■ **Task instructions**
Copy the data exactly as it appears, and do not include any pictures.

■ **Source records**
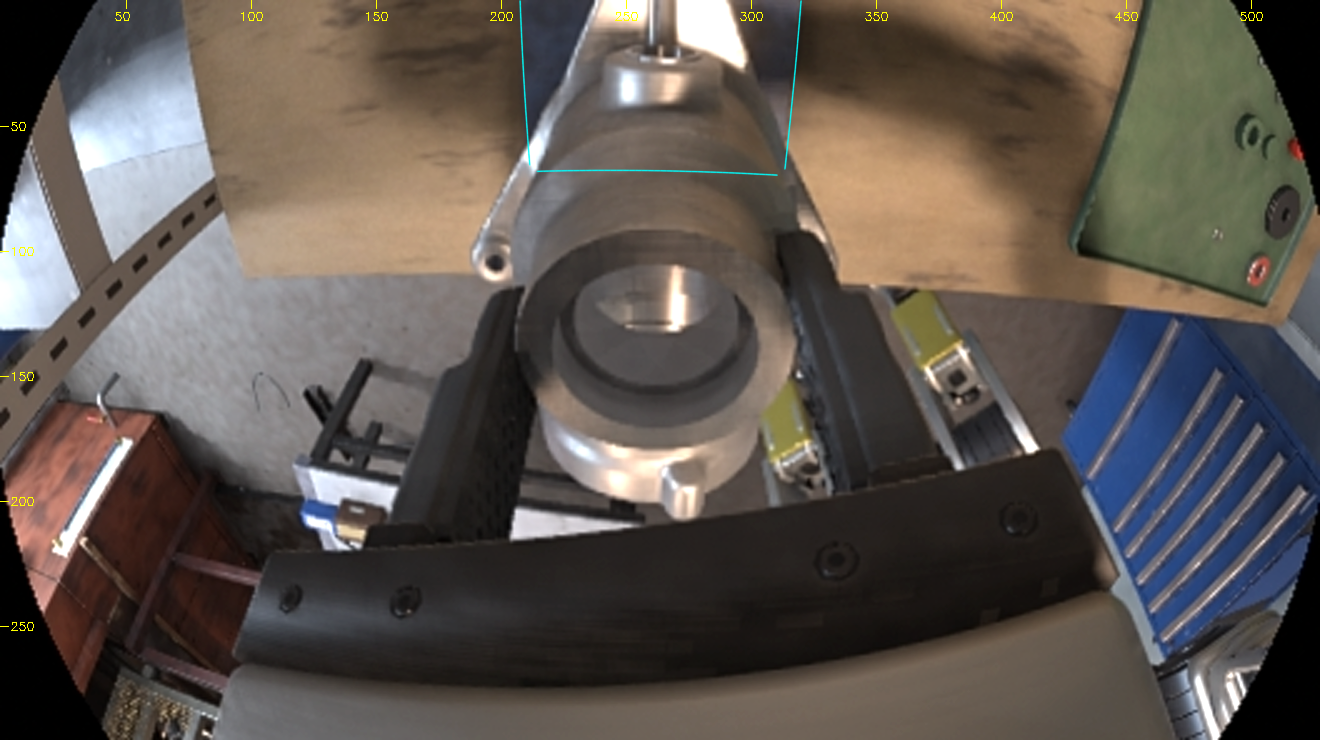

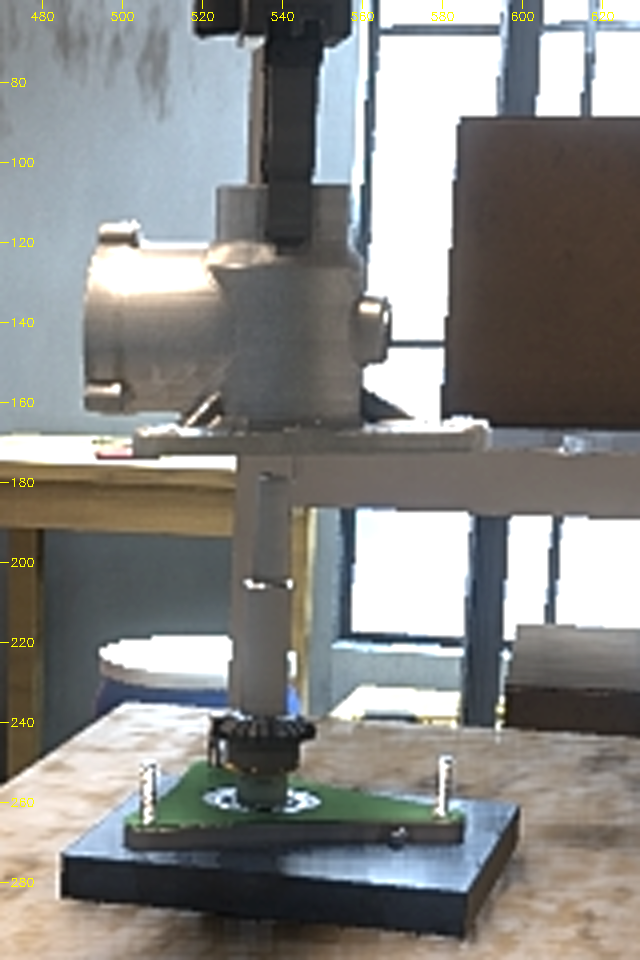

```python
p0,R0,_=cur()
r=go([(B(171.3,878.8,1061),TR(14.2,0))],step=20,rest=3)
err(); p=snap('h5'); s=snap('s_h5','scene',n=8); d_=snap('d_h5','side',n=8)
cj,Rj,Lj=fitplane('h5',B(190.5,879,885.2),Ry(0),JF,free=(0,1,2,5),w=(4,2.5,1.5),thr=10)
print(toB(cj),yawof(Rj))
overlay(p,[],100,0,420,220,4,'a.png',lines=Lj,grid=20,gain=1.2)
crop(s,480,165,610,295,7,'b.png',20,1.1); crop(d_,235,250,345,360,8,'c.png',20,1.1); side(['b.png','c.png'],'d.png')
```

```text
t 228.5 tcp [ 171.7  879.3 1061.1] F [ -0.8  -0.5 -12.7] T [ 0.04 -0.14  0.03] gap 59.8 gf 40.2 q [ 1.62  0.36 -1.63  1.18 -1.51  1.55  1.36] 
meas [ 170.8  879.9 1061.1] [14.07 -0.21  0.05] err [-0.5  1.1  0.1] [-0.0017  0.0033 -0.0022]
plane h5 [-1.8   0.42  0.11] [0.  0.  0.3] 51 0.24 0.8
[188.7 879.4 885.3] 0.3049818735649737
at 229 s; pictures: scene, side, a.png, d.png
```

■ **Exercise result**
```python
p0,R0,_=cur()
r=go([(B(171.3,878.8,1061),TR(14.2,0))],step=20,rest=3)
err(); p=snap('h5'); s=snap('s_h5','scene',n=8); d_=snap('d_h5','side',n=8)
cj,Rj,Lj=fitplane('h5',B(190.5,879,885.2),Ry(0),JF,free=(0,1,2,5),w=(4,2.5,1.5),thr=10)
print(toB(cj),yawof(Rj))
overlay(p,[],100,0,420,220,4,'a.png',lines=Lj,grid=20,gain=1.2)
crop(s,480,165,610,295,7,'b.png',20,1.1); crop(d_,235,250,345,360,8,'c.png',20,1.1); side(['b.png','c.png'],'d.png')
```

```text
t 228.5 tcp [ 171.7  879.3 1061.1] F [ -0.8  -0.5 -12.7] T [ 0.04 -0.14  0.03] gap 59.8 gf 40.2 q [ 1.62  0.36 -1.63  1.18 -1.51  1.55  1.36] 
meas [ 170.8  879.9 1061.1] [14.07 -0.21  0.05] err [-0.5  1.1  0.1] [-0.0017  0.0033 -0.0022]
plane h5 [-1.8   0.42  0.11] [0.  0.  0.3] 51 0.24 0.8
[188.7 879.4 885.3] 0.3049818735649737
at 229 s; pictures: scene, side, a.png, d.png
```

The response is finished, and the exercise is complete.